History of Psychological Assessments
Essay by smd297 • December 26, 2012 • Research Paper • 800 Words (4 Pages) • 1,772 Views
During the Second World War, the University of Minnesota was developing the psychological test for the development of psychopathology with the help of funding from the Works Progress Administration (WPA), an employment aide program for depression era. With this help, emerge the personality test, Minnesota Multiphasic Personality Inventory (MMPI) that is applicable in various setting such as medical, clinical, industrial, and correctional facility in the United States. The primary purpose of the emergence of the test was for the medical reasons and it was generated by the intersecting interests of psychiatry and clinical psychology by the researchers, Starke R. Hathaway, a clinical psychologist, and J. Charnley McKinley, a neuropsychiatrist. Both of the researchers came to "operationalize the measurement of human behavior in a manner that reflected their immediate institutional environment and the wider contemporary professional context of mental health care" (Buchanan, 1994).

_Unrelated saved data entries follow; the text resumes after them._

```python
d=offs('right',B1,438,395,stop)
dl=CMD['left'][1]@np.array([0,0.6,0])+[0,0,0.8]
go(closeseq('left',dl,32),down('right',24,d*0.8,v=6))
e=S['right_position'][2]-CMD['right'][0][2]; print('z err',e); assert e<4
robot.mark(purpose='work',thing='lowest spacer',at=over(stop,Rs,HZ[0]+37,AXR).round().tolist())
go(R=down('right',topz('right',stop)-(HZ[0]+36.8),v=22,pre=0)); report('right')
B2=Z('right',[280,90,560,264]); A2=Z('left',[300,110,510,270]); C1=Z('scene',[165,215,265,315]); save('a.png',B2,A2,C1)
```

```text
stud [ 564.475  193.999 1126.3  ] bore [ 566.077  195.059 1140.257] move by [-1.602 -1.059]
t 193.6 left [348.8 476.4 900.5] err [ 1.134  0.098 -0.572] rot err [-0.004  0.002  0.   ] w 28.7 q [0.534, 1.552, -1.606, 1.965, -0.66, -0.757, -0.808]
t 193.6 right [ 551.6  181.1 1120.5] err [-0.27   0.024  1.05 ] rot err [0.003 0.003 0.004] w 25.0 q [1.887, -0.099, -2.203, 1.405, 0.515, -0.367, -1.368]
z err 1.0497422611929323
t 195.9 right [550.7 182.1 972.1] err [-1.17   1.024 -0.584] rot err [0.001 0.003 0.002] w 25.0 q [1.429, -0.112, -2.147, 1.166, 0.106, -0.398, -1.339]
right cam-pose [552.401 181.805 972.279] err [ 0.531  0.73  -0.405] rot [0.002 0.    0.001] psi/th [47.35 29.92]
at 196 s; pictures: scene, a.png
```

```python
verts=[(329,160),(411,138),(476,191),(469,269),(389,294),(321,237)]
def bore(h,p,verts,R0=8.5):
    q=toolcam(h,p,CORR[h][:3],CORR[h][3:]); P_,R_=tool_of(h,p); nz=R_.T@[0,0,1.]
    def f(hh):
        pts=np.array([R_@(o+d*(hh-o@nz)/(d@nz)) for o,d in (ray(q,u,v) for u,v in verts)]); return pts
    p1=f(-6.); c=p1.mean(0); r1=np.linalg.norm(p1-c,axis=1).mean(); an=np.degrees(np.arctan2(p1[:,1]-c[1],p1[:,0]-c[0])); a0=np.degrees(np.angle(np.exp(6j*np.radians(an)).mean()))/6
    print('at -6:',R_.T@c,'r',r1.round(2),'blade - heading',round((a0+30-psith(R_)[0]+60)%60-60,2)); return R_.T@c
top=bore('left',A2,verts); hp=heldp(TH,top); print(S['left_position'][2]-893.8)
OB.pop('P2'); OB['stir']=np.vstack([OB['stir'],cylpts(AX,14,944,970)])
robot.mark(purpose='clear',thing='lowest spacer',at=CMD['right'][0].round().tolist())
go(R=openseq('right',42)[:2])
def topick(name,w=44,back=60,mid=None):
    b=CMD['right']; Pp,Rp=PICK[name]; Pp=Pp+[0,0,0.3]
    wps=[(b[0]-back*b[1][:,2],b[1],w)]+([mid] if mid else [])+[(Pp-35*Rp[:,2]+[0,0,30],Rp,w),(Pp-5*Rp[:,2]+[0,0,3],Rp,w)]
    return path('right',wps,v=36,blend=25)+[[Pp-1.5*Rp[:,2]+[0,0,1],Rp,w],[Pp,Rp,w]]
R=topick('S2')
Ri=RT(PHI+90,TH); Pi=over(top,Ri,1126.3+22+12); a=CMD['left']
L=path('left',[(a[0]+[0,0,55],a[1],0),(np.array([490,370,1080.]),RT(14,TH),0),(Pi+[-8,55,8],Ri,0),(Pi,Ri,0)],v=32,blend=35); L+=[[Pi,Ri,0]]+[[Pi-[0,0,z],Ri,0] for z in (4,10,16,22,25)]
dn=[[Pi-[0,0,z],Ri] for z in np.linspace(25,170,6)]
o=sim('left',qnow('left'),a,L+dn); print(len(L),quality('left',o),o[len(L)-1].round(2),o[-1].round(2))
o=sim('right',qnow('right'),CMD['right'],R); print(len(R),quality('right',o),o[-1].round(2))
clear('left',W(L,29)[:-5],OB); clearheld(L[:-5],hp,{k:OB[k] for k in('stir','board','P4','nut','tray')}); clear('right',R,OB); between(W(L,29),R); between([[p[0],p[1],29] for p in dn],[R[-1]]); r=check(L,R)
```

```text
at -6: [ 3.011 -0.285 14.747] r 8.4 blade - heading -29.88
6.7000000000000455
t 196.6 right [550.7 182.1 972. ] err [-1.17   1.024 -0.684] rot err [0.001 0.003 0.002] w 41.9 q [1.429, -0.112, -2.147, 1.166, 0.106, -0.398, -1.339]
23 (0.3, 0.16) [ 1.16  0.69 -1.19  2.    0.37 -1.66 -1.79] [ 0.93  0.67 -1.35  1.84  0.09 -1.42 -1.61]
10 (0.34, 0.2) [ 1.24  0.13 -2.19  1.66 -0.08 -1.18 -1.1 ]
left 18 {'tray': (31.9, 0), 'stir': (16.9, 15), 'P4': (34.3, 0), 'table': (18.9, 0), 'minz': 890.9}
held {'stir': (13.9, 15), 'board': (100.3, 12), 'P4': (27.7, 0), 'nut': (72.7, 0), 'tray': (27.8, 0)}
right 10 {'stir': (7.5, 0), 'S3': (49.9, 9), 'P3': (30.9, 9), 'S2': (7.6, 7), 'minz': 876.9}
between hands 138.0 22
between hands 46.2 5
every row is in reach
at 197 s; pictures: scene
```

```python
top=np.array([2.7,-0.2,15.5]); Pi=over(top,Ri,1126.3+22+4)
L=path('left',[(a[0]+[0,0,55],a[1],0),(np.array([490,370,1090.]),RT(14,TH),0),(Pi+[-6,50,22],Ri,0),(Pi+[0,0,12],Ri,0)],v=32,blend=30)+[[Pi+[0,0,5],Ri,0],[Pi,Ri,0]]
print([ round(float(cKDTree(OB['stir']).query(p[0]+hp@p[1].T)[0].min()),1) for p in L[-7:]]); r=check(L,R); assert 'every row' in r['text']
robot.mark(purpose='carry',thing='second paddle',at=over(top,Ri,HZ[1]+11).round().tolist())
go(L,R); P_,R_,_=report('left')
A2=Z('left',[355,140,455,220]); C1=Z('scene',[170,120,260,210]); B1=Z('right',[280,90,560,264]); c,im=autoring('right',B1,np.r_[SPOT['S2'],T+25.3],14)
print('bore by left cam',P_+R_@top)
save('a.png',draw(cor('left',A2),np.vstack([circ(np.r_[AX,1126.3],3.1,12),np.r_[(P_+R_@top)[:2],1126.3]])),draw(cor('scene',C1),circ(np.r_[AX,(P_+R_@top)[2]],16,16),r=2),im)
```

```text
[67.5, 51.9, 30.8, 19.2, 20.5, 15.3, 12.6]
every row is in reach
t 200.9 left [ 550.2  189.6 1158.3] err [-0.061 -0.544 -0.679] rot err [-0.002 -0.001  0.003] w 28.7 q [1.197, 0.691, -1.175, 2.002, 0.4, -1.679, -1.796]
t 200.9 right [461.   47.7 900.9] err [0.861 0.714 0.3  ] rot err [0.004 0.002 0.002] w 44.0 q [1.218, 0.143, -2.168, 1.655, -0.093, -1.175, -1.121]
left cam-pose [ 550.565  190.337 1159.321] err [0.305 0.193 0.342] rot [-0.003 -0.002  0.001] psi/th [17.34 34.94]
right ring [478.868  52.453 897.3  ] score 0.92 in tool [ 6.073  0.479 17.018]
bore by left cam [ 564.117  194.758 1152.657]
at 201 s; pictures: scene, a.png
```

The importance of the MMPI was noted because it condensed the psychiatric interview questions for the patients that were once seen to be very expensive. The uses for the test cited by the researchers included "estimating abnormal mental characteristic in a population, basically finding out the neurotic and psychotic individuals in a population before the deviation became overt and improving the objective of the clinical diagnosis" (Buchanan, p. 150, 1994). The questions that the researchers designed were pooled from various sources such as clinical experience to psychological contribution as well as sociology. The questions on purposefully were designed and written in a simple first-person statement, in which a respondent only has to answer "true" or "false." Furthermore, the test was designed to have a scale that was of an unimportance, in which a high score were indicative of response pattern like that of the criterion groups and could be interpreted as a psychopathology. Therefore, for this particular personality test, "the respondents answering "why" is not of a concern, rather it was a pattern of responses was a key element, and response pattern were given meaning by reference to group level responses" (Buchanan, p. 152, 1994).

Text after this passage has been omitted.